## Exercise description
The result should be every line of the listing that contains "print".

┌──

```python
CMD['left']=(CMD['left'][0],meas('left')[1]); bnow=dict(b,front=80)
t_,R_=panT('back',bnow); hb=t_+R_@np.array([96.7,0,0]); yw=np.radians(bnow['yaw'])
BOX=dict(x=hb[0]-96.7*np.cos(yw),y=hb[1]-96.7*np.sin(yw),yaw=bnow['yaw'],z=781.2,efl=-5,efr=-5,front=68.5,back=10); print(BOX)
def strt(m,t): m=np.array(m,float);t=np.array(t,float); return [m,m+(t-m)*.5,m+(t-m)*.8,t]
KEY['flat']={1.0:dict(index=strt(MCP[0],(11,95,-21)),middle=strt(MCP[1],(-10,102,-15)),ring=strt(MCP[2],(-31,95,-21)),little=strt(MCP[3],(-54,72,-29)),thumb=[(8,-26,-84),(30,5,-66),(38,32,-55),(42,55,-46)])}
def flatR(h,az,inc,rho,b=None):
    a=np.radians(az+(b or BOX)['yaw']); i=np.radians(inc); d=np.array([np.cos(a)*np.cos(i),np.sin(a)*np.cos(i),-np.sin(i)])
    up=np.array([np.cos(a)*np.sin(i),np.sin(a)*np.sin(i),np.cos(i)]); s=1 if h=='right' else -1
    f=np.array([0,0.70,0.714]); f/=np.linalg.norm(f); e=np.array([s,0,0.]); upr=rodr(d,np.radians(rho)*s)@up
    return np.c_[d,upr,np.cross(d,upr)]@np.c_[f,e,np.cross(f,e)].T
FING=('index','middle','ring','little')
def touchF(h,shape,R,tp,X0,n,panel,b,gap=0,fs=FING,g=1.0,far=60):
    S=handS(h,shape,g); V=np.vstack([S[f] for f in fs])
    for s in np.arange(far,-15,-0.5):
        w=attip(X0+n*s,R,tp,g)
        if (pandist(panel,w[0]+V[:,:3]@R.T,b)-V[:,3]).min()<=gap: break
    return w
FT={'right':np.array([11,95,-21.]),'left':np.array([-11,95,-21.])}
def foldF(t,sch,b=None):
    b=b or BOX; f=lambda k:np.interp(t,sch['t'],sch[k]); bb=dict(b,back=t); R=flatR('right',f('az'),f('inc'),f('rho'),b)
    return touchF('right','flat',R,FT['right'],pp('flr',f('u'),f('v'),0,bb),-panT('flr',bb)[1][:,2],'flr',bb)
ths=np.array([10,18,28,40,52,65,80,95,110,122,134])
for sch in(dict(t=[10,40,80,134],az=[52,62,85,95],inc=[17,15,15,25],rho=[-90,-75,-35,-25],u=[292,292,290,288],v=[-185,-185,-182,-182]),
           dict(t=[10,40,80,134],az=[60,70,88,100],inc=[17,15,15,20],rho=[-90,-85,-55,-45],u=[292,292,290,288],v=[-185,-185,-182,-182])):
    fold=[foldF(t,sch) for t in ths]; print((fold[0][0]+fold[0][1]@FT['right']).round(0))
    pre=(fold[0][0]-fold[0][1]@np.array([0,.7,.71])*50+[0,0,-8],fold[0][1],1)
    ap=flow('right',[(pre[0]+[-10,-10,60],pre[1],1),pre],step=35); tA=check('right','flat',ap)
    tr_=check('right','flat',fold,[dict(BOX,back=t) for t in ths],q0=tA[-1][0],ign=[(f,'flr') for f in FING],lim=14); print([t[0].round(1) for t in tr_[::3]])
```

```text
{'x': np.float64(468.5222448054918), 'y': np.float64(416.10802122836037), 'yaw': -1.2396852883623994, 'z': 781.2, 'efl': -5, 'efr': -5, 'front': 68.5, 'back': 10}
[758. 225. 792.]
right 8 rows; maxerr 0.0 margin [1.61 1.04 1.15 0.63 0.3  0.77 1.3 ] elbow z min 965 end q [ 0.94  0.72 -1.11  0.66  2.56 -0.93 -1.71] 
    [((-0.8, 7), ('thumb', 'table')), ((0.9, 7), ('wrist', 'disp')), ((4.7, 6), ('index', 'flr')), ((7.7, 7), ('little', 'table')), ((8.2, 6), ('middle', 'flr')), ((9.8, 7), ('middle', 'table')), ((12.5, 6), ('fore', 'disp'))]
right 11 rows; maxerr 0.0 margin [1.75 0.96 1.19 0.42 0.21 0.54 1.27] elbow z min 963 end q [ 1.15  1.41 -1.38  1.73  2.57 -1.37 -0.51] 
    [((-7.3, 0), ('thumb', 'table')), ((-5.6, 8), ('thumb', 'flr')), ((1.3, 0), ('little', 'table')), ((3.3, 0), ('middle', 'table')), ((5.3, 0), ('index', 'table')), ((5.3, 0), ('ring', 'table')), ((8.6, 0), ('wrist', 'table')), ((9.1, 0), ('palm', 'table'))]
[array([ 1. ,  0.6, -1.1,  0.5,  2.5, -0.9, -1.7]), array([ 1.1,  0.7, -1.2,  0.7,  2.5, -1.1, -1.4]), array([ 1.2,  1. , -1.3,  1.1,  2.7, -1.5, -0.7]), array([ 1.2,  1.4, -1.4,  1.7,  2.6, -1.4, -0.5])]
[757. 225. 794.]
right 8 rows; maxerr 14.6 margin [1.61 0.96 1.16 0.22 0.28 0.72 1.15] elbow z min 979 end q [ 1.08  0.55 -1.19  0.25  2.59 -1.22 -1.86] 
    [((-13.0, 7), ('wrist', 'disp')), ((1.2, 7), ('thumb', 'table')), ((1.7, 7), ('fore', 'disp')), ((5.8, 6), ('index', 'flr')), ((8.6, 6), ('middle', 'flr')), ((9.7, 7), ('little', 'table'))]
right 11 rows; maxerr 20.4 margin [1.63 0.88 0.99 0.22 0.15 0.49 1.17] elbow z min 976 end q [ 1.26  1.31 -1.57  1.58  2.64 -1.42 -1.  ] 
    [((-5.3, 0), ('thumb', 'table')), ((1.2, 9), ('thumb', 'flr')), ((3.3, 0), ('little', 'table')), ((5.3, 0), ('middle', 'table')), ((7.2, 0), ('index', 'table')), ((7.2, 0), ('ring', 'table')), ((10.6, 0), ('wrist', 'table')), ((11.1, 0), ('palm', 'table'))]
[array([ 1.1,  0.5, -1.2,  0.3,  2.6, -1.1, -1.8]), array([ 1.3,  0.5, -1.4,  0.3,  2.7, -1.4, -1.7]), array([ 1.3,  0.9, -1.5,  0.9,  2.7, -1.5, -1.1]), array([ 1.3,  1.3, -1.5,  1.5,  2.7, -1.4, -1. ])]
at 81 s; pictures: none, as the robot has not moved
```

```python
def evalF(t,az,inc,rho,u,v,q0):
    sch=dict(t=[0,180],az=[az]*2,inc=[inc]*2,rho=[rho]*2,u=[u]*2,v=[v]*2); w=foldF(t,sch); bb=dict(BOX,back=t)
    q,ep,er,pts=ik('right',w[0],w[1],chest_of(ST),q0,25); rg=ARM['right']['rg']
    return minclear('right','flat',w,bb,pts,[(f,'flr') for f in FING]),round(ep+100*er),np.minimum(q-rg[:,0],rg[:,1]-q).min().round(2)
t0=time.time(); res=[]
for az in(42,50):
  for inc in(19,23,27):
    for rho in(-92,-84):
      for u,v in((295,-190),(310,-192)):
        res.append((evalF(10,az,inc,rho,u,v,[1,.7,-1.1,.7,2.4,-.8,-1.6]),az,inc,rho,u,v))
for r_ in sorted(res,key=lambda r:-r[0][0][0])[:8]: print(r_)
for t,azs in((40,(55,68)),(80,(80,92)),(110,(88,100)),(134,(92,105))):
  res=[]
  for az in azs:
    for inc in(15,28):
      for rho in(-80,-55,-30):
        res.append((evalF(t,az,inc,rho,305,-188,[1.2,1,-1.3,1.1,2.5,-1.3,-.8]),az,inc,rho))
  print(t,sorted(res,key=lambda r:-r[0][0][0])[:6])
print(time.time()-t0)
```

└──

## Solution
BOX=dict(x=hb[0]-96.7*np.cos(yw),y=hb[1]-96.7*np.sin(yw),yaw=bnow['yaw'],z=781.2,efl=-5,efr=-5,front=68.5,back=10); print(BOX)
    fold=[foldF(t,sch) for t in ths]; print((fold[0][0]+fold[0][1]@FT['right']).round(0))
    tr_=check('right','flat',fold,[dict(BOX,back=t) for t in ths],q0=tA[-1][0],ign=[(f,'flr') for f in FING],lim=14); print([t[0].round(1) for t in tr_[::3]])
for r_ in sorted(res,key=lambda r:-r[0][0][0])[:8]: print(r_)
  print(t,sorted(res,key=lambda r:-r[0][0][0])[:6])
print(time.time()-t0)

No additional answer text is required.